Romans quickly adopted wooden barrels as their standard transportation vessel after realizing how much stronger, lighter, and easier to roll they were.
It’s unclear whether this was the exact launching point of the barrel aging process, but it’s safe to say that wine and spirit casking evolved rapidly from this point on.
How Whiskey Became Synonymous with Casks
Using barrels for spirit maturation came much later than using wooden barrels for wine storage and was discovered somewhat by chance.
For example, scotch is several hundred years old, but it has only been aged in used wine and spirit barrels since around the 1800s. Up until this point, barrels were simply a means of storage and transportation for scotch.
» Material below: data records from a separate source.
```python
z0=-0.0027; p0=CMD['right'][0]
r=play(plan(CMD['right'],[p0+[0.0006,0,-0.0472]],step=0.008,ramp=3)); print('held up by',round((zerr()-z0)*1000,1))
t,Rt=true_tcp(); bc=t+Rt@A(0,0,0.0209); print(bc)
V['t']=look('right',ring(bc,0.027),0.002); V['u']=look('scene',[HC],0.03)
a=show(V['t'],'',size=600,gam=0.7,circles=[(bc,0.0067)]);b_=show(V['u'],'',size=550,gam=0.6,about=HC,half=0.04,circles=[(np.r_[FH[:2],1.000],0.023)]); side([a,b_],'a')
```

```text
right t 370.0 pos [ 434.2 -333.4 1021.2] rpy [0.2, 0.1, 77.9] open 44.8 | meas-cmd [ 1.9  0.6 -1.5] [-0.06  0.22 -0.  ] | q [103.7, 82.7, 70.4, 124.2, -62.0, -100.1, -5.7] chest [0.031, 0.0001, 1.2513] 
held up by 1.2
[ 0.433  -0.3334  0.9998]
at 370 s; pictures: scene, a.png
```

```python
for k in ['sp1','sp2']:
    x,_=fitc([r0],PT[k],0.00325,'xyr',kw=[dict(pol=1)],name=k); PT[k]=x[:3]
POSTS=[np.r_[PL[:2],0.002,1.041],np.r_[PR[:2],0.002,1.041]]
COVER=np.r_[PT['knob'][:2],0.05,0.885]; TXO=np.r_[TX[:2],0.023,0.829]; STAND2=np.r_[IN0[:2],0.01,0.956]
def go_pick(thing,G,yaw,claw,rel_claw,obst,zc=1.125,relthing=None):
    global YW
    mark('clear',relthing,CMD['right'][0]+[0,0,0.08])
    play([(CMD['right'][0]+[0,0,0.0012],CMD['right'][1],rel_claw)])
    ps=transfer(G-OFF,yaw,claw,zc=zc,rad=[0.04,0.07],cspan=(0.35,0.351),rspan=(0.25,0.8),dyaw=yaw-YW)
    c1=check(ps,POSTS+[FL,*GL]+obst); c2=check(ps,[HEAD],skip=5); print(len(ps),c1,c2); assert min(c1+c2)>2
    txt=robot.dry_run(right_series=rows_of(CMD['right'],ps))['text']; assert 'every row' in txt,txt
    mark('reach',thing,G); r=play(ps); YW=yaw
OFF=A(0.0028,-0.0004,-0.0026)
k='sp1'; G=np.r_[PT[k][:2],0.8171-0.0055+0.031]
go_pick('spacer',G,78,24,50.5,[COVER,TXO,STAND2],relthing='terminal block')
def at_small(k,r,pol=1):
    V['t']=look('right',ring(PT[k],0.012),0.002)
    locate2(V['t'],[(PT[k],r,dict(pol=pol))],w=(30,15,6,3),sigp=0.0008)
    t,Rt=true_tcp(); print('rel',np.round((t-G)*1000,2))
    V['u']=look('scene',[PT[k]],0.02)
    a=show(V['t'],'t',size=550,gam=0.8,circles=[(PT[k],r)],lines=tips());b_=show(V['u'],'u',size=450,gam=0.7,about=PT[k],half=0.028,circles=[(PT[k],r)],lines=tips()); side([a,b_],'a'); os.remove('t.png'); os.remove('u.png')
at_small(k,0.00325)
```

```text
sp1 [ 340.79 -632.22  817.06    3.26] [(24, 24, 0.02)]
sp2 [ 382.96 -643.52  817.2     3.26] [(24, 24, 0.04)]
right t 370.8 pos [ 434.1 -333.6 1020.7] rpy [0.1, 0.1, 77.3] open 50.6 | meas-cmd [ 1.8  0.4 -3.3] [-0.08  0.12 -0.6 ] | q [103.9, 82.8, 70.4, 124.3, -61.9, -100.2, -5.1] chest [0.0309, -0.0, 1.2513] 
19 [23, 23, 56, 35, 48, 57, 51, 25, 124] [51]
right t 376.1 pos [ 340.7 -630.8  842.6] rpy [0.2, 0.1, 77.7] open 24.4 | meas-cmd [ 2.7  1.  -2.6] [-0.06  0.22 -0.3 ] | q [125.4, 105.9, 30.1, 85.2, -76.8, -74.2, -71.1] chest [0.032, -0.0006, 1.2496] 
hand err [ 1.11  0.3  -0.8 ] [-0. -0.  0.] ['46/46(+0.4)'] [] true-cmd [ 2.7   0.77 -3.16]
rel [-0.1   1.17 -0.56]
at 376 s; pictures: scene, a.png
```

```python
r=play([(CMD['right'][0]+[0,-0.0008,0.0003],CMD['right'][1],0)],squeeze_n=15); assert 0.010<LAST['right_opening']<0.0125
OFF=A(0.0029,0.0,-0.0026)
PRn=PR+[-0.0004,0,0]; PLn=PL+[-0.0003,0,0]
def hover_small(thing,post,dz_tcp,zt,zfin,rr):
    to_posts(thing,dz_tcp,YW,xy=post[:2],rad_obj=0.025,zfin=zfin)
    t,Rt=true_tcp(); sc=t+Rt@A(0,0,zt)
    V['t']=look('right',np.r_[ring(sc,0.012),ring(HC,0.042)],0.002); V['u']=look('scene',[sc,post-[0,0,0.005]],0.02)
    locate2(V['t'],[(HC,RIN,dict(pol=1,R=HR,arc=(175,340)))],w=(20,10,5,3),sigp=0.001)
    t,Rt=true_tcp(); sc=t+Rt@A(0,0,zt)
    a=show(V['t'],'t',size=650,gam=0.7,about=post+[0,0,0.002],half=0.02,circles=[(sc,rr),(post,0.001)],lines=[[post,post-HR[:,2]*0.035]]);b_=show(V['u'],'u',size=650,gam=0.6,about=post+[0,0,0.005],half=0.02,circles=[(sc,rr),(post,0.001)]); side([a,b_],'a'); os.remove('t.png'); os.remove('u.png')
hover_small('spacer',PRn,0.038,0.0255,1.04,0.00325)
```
During the 1800s, the Scots noticed a correlation between the time it took the whiskey to reach its shipping destination and increased demand for the product. It soon became clear that the longer the whiskey spent in the cask, the better it tasted. From this point on, Scots continued to age their whiskies accordingly, and to this day, cask aging is one of the most vital elements to making any whiskey.
Cognac is Also Aged in Wooden Casks
Cognac, a spirit made from distilled wine, is aged in French oak casks for a minimum of two years. The wooden cask imparts vanillin and tannins on the spirit during the aging process, giving cognac its well-known sweet and spicy flavor and amber color.
Cognac’s distillation season lasts from October 1 through March 31 each year. Depending on how long the cognac is aged, it is classed as VS (aged 2 years), VSOP (aged 4 years), or XO (aged 10 years).
Rum & Tequila Become Añejo After Spending Time in a Cask
Like cognac, tequila takes on a darker color and bolder flavor the longer it spends in a cask. Tequila is frequently aged in oak barrels and casks previously used to age other liquors, such as whiskey, sherry, and cognac.
Depending on how long tequila is aged, it falls into one of three categories: Blanco (aged 0-2 months), Reposado (aged 2-11 months), and añejo (aged 1-3 years). Añejo tequila is darker and more robust in flavor than other tequilas.
What happens to casks after spirits?
As mentioned, used spirit casks are often used to distill other spirits, imparting a unique flavor into the new product. For example, scotch whiskey is almost always aged in used barrels, frequently bourbon, sherry, or port casks.
After a cask has been used several times, its maturation abilities decrease. However, some casks can be rejuvenated by removing the used inner charcoal layer and charring the inside again. This process releases the vanillin and caramel flavor in the barrel again.